Speed, fast-pace, reducing time to execute, efficiency, innovation, change, more time for strategic work and idea generation, portfolio careers, AI agents specialised on certain tasks.
These were some of the main ideas or concepts that were discussed at the I love Tech conference over the weekend.
Speed was mentioned over and over, by a few of the presenters.
However, currently, there are situations where it takes longer to use AI for certain tasks.
Granted, these are the assistant (free or pro) AI.

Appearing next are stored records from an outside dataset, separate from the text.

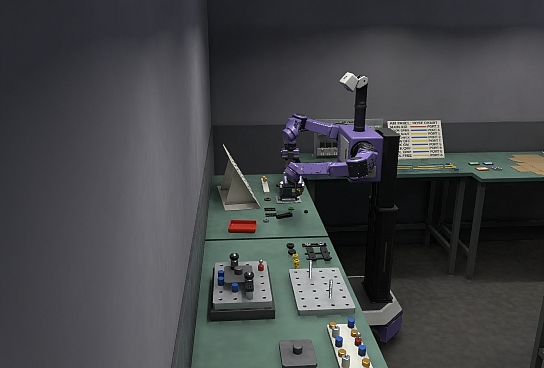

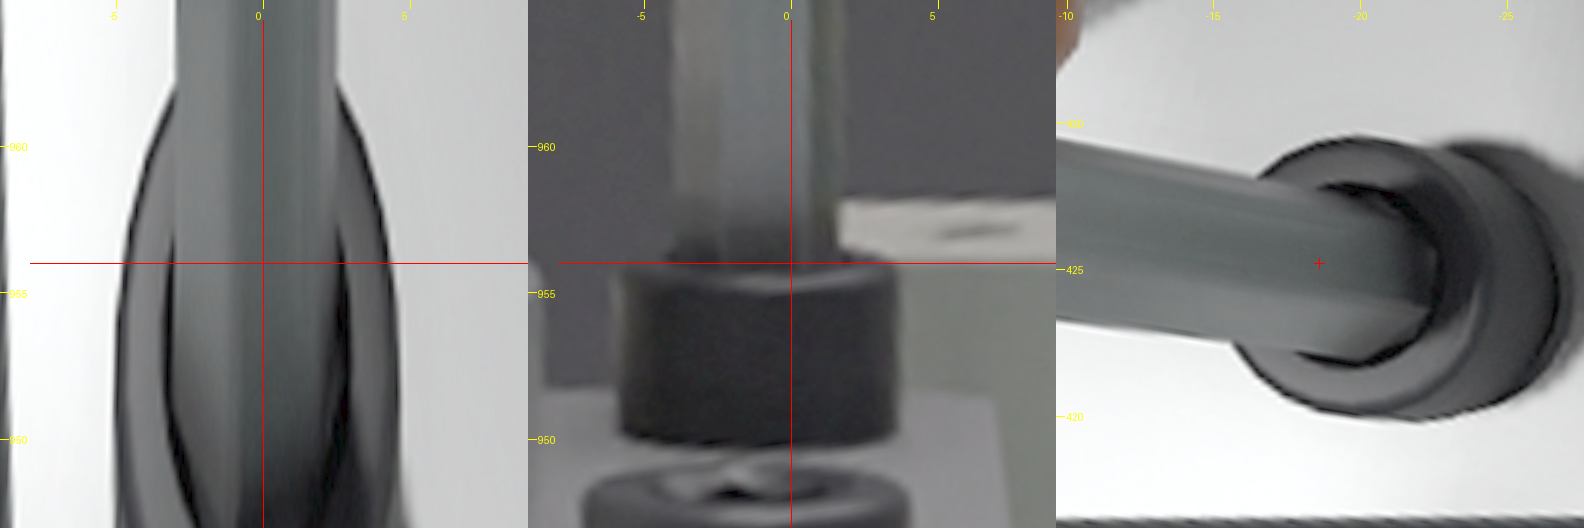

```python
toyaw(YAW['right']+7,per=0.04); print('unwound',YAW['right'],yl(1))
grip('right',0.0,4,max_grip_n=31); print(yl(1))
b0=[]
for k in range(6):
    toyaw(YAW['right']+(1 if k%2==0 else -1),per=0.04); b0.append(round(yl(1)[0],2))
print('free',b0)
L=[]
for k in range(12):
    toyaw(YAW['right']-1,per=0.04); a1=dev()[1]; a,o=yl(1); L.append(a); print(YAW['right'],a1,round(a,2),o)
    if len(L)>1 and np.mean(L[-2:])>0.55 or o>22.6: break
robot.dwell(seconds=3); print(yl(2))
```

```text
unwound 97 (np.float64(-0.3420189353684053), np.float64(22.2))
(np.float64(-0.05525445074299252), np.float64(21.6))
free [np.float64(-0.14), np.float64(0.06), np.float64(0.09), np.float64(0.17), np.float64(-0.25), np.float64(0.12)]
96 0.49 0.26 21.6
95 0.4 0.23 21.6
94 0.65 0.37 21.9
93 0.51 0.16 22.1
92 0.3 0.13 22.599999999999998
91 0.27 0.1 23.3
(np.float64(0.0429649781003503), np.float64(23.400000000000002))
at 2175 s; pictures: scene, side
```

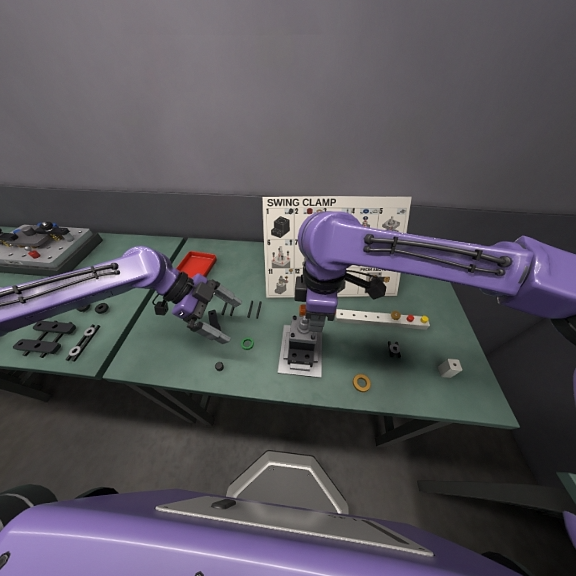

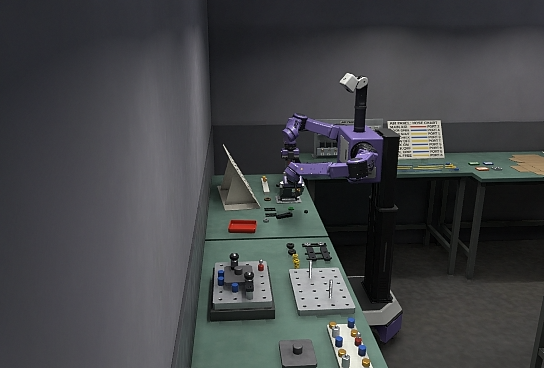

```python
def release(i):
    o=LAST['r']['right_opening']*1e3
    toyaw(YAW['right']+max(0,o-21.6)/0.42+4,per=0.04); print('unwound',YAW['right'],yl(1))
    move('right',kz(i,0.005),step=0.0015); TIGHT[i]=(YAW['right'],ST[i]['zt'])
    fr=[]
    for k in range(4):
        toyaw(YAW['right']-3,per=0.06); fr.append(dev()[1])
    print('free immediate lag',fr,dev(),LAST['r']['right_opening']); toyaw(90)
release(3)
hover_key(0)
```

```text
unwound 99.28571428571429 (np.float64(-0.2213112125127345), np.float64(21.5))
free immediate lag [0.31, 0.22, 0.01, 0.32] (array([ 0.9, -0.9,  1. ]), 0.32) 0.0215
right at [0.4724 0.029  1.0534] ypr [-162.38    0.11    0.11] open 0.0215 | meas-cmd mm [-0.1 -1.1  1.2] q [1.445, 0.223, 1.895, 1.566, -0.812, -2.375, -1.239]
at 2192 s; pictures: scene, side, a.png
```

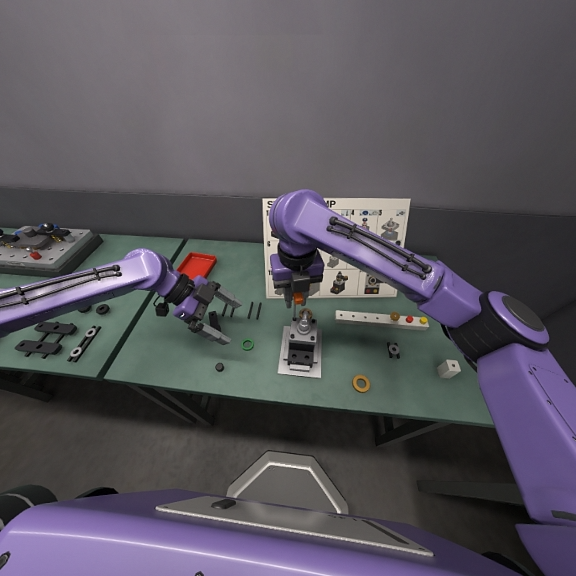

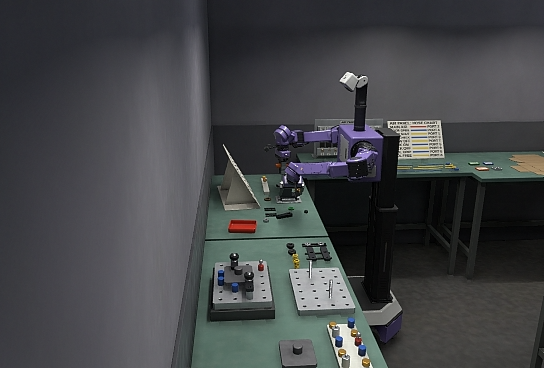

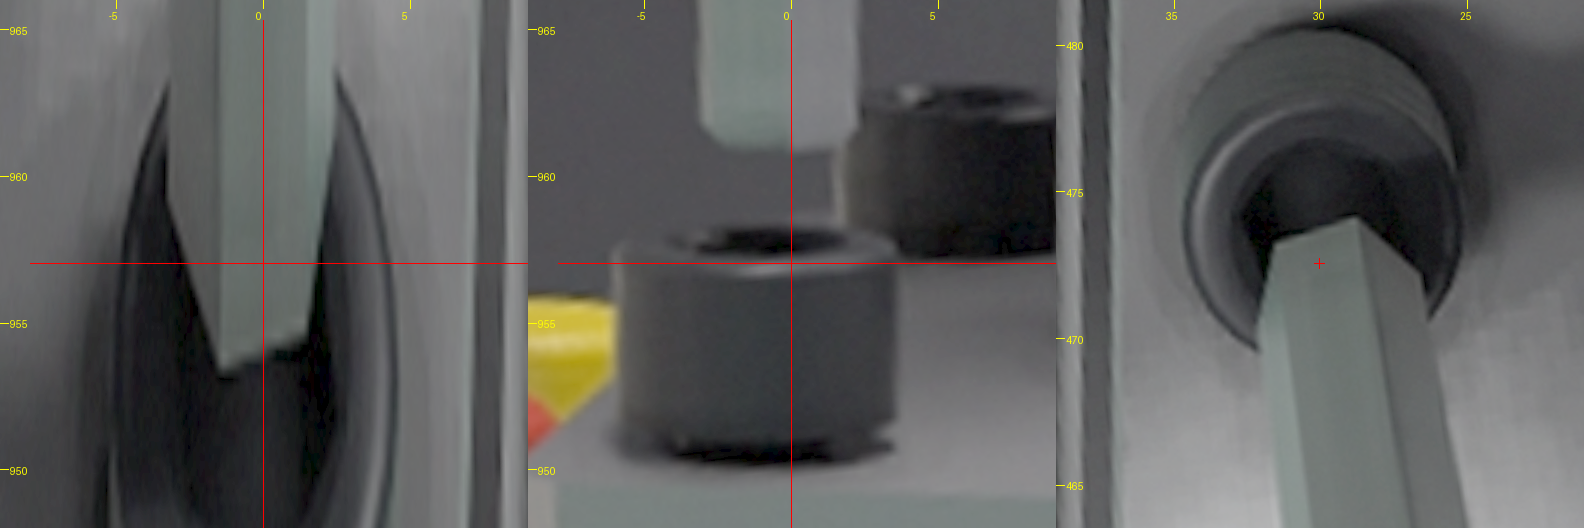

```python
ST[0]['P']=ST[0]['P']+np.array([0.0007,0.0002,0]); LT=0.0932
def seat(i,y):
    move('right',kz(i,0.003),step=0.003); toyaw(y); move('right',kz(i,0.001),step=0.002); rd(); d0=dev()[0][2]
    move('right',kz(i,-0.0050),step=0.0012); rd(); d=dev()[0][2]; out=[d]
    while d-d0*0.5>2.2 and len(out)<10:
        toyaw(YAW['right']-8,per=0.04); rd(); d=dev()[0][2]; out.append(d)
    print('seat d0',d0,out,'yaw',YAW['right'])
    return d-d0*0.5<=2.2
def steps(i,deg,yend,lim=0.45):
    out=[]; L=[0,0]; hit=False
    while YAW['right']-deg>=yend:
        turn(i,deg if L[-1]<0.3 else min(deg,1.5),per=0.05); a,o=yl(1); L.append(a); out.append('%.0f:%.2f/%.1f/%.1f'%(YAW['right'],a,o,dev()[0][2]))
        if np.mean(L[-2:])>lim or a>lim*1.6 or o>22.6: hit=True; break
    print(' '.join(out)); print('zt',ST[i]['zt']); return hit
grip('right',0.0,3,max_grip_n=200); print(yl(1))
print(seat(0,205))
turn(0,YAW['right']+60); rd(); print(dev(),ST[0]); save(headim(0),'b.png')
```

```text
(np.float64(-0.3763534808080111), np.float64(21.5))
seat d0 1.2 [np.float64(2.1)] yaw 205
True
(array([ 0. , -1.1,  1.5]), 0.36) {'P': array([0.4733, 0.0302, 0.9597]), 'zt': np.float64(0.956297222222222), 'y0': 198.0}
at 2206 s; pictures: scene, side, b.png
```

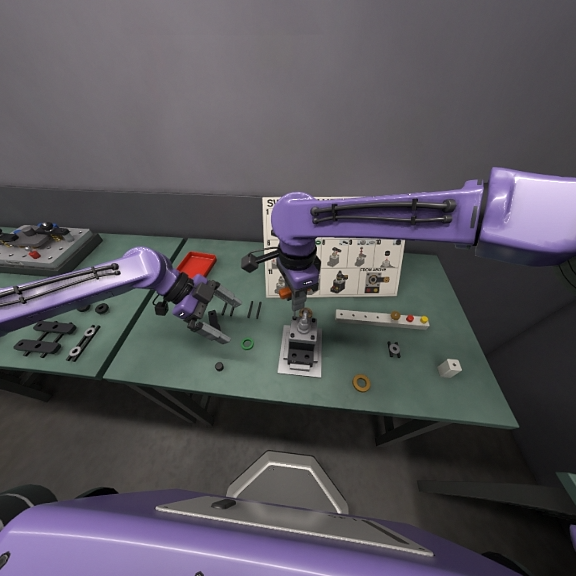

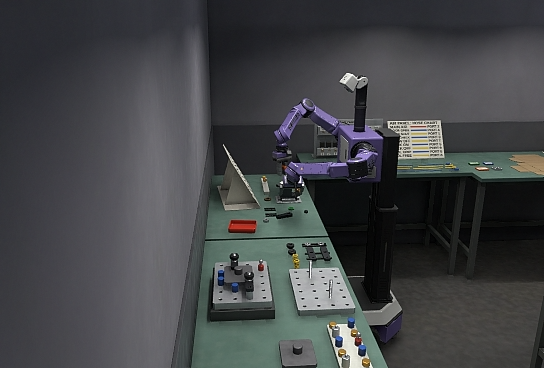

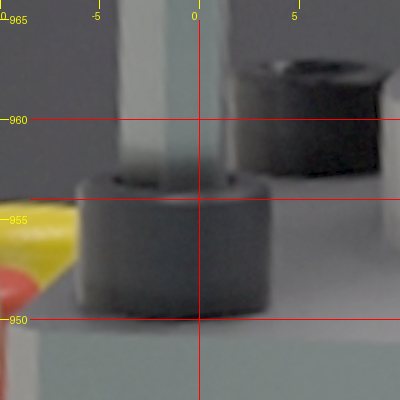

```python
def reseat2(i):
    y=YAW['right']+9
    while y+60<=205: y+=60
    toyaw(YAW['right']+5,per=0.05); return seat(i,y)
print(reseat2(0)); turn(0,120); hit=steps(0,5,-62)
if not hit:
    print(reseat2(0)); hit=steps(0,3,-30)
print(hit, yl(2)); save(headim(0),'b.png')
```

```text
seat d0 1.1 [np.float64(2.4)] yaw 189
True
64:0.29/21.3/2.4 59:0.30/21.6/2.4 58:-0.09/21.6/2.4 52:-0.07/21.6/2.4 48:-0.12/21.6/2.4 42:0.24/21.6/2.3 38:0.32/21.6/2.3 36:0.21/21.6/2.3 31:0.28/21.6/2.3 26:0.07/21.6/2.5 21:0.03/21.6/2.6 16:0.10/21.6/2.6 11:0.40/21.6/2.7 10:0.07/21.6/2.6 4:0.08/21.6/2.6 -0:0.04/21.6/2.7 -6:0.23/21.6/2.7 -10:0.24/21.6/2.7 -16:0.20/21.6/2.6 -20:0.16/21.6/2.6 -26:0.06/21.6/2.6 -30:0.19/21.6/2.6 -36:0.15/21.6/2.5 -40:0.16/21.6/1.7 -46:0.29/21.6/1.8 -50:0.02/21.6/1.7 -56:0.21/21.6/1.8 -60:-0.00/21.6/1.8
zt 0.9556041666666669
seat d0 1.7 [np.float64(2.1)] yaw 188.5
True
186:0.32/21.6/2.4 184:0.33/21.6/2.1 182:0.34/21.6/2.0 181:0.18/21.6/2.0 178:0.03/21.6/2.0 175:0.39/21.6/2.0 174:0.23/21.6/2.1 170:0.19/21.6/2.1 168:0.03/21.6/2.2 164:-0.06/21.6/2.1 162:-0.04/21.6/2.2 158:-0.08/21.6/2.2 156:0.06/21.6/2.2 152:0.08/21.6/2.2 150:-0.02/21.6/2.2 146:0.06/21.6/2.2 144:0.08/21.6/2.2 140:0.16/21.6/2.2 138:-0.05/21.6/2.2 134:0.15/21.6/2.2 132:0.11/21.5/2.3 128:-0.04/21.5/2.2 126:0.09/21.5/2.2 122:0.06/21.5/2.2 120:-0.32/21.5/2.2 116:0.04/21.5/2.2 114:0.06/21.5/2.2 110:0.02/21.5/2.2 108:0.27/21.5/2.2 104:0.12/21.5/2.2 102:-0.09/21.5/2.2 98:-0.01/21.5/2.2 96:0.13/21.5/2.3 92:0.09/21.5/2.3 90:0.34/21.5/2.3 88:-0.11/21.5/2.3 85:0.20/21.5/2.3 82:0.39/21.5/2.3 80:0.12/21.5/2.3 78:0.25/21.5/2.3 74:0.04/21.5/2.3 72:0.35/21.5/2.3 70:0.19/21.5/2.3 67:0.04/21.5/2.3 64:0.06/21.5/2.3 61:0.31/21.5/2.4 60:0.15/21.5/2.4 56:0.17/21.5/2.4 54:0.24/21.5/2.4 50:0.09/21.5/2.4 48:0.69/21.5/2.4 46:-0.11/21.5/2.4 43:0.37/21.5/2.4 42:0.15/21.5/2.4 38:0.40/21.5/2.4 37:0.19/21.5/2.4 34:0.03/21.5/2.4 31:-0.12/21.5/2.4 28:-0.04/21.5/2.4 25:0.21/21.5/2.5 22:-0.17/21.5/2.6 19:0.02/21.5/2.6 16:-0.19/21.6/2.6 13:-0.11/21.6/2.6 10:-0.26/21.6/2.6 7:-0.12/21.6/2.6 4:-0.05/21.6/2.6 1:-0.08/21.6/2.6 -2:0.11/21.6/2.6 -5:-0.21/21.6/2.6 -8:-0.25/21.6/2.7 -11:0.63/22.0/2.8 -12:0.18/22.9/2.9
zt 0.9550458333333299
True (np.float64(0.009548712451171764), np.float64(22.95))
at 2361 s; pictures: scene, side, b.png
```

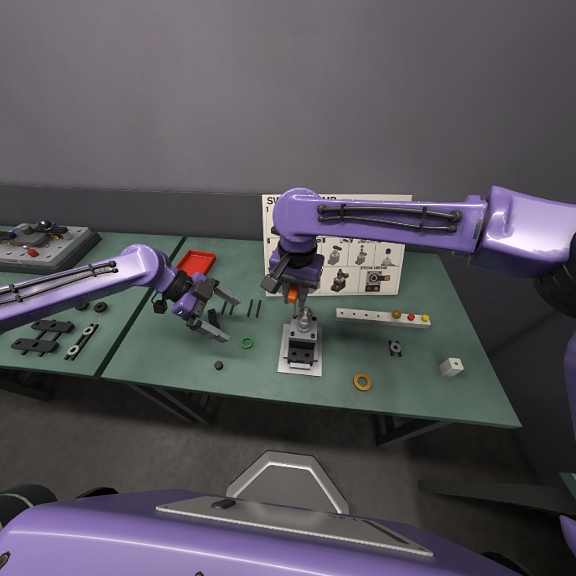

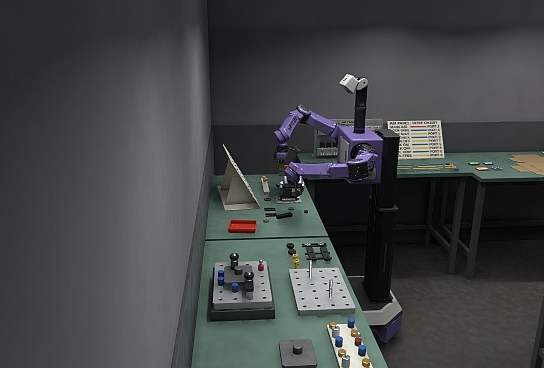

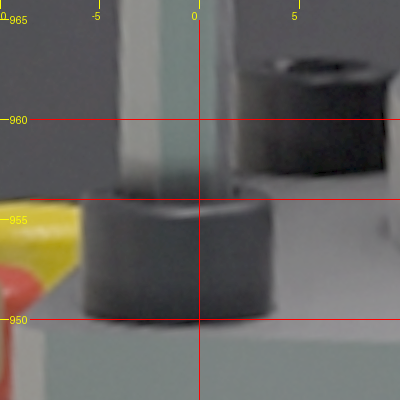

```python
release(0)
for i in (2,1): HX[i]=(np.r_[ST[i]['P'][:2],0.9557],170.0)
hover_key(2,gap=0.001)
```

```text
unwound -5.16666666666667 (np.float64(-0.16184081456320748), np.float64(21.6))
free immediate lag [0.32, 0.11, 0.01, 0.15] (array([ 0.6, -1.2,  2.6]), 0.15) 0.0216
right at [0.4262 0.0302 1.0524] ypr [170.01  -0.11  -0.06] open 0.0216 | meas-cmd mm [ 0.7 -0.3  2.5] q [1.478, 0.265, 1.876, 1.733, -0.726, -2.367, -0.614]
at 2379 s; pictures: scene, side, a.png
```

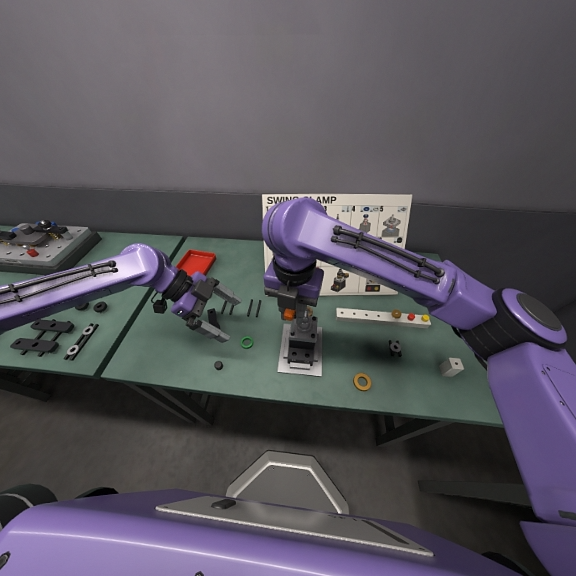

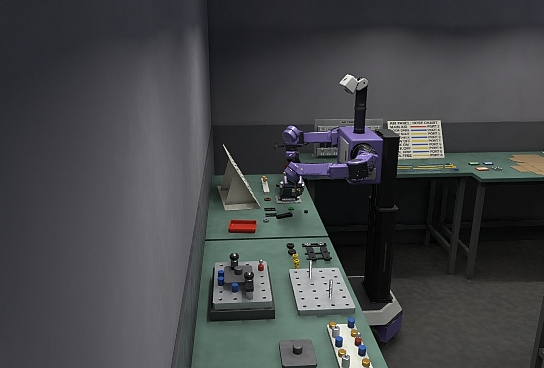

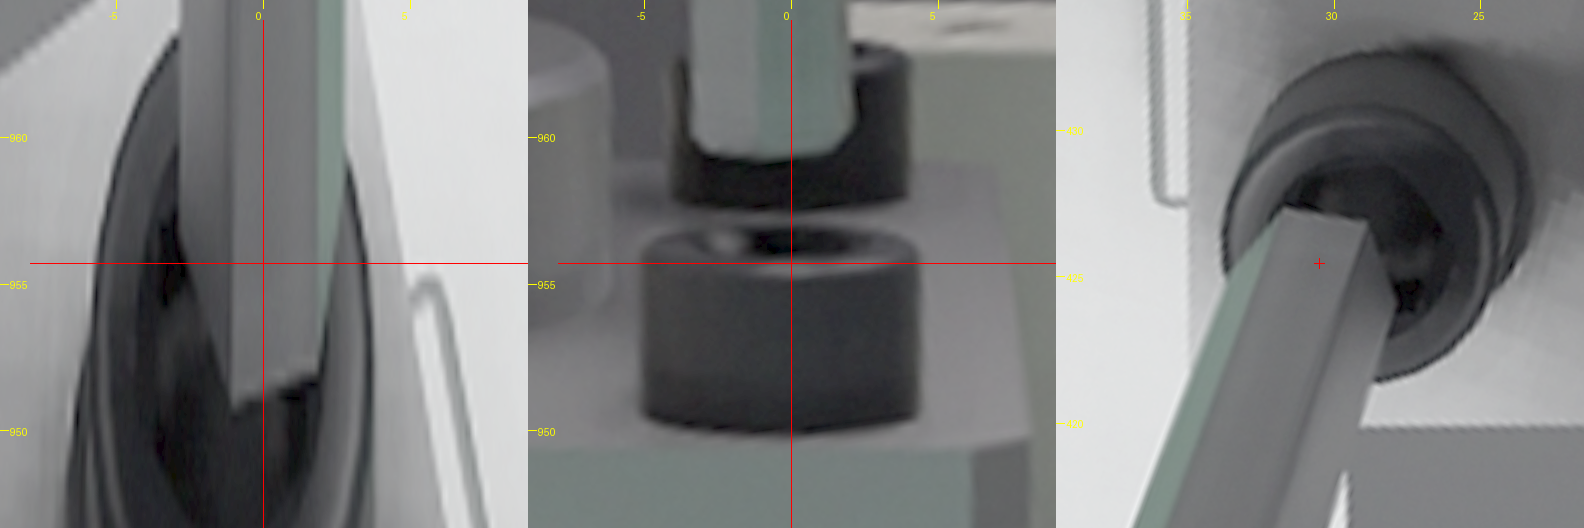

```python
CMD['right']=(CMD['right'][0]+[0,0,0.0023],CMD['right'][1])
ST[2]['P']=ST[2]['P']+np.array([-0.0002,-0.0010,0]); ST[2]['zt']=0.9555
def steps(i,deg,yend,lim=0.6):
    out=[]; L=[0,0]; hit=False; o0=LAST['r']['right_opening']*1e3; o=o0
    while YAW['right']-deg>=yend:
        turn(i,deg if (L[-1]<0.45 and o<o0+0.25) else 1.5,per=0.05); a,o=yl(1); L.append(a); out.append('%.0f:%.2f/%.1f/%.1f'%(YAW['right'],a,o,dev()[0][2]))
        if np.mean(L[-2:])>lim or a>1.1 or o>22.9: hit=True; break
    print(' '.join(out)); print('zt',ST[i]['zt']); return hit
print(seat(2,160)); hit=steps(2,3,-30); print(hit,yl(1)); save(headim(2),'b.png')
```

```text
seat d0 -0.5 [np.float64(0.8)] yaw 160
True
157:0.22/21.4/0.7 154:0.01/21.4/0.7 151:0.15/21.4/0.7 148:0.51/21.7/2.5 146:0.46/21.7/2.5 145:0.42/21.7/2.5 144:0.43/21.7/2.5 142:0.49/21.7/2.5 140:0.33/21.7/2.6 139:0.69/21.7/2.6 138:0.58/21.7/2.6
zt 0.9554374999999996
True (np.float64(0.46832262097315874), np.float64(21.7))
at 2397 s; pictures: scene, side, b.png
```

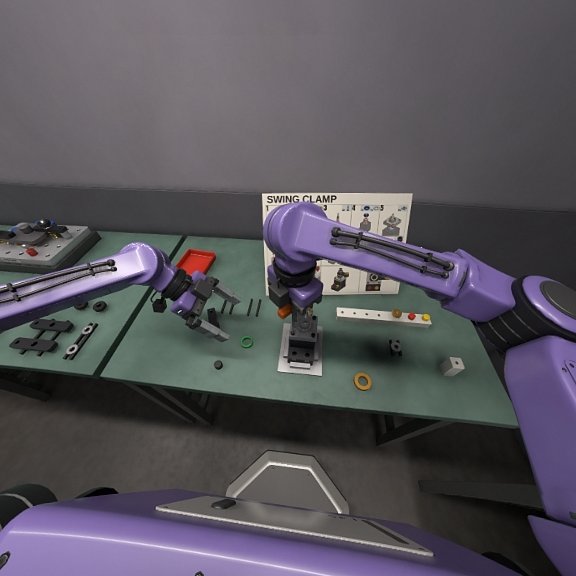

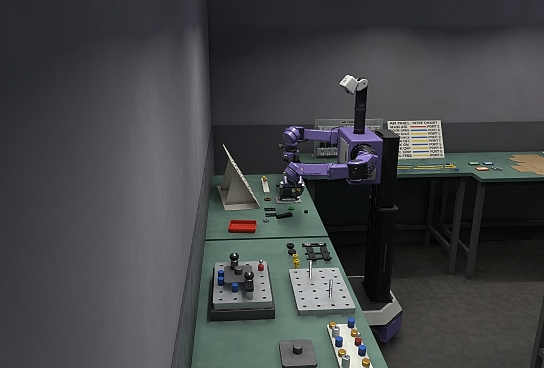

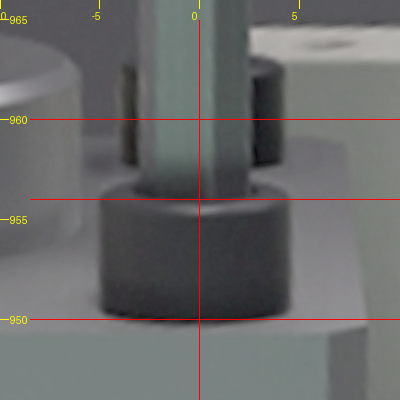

Ethan Mollick, a professor at the Wharton School of the University of Pennsylvania who studies entrepreneurship, innovation and AI wrote in a recent newsletter about a paper called “Precision Proactivity: Measuring Cognitive Load in Real-World AI-Assisted Work” that had a group of 34 financial professionals do a complex task with GPT-4o and measured their cognitive load.
They had a productivity gain from using AI, but some of that seemed to be offset by AI presenting information in a way that overwhelmed them: walls of text, offers to pursue new topics, and discussions that veered away from the main topic. The people hurt most were less experienced workers.
On top of that, the AI mirrored back the disorganized structure the user provided while the user didn’t reorganize.
Moving from assistants to agents, AI agents seem to be the new hype, with the promise of reducing time spent on certain tasks.
In his newsletter, Ethan mentioned that Claude Code (Anthropic’s coding agent), OpenAI’s Codex and Google’s Antigravity can work for hours autonomously and work well. He points out that these tools are really built for programmers.
In my view tools produce quick answers, but human psychology does not adapt in a split second.
How do we help and support people there?
Not with the carrot and stick method: forcing them to use AI because it’s a requirement for performance reviews, or only those who use AI x% of the time will be promoted.
Rather by explaining:
* why it’s a good idea to use it,
* who it helps,
* how it helps,
* encouraging them to put their curiosity into practice,
* normalising mistakes,
* helping them make the mental transition and decrease resistance, through training, follow up & coaching.
I think companies can have an advantage by implementing better support for how people use these tools and not just focusing on using the tools no matter what.
How much mental effort does it take you to use AI for work?